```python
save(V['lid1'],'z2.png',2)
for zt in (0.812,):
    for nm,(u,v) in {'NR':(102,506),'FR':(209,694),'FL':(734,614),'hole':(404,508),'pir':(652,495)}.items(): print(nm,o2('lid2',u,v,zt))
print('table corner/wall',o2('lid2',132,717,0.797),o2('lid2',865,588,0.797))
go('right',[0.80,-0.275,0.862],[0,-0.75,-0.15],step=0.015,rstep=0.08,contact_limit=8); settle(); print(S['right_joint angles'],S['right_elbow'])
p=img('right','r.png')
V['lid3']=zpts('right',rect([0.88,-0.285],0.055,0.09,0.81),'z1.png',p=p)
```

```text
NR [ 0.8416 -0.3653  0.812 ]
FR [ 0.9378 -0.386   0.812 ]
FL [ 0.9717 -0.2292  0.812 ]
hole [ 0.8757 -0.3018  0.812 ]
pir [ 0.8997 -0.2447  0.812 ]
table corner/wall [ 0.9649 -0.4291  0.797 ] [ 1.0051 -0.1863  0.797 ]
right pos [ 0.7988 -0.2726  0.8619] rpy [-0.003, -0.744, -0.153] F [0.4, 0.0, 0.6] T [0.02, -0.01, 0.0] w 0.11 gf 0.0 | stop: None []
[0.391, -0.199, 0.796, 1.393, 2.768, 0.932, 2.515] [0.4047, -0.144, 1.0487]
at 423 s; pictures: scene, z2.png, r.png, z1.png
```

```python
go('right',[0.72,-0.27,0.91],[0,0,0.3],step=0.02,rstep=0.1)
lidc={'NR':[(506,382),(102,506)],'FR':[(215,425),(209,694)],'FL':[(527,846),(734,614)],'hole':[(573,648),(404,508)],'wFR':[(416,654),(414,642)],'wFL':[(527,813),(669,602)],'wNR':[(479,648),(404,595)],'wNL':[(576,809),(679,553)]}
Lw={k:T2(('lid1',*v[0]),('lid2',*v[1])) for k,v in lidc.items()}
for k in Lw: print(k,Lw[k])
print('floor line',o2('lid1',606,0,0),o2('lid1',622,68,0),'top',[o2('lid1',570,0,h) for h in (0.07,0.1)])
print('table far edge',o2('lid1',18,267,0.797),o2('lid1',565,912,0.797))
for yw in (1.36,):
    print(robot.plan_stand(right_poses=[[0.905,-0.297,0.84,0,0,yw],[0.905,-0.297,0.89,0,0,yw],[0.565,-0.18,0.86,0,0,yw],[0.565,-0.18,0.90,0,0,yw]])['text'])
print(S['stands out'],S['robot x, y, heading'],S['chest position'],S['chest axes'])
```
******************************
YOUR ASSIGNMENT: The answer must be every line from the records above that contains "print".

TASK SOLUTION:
    for nm,(u,v) in {'NR':(102,506),'FR':(209,694),'FL':(734,614),'hole':(404,508),'pir':(652,495)}.items(): print(nm,o2('lid2',u,v,zt))
print('table corner/wall',o2('lid2',132,717,0.797),o2('lid2',865,588,0.797))
go('right',[0.80,-0.275,0.862],[0,-0.75,-0.15],step=0.015,rstep=0.08,contact_limit=8); settle(); print(S['right_joint angles'],S['right_elbow'])
for k in Lw: print(k,Lw[k])
print('floor line',o2('lid1',606,0,0),o2('lid1',622,68,0),'top',[o2('lid1',570,0,h) for h in (0.07,0.1)])
print('table far edge',o2('lid1',18,267,0.797),o2('lid1',565,912,0.797))
    print(robot.plan_stand(right_poses=[[0.905,-0.297,0.84,0,0,yw],[0.905,-0.297,0.89,0,0,yw],[0.565,-0.18,0.86,0,0,yw],[0.565,-0.18,0.90,0,0,yw]])['text'])
print(S['stands out'],S['robot x, y, heading'],S['chest position'],S['chest axes'])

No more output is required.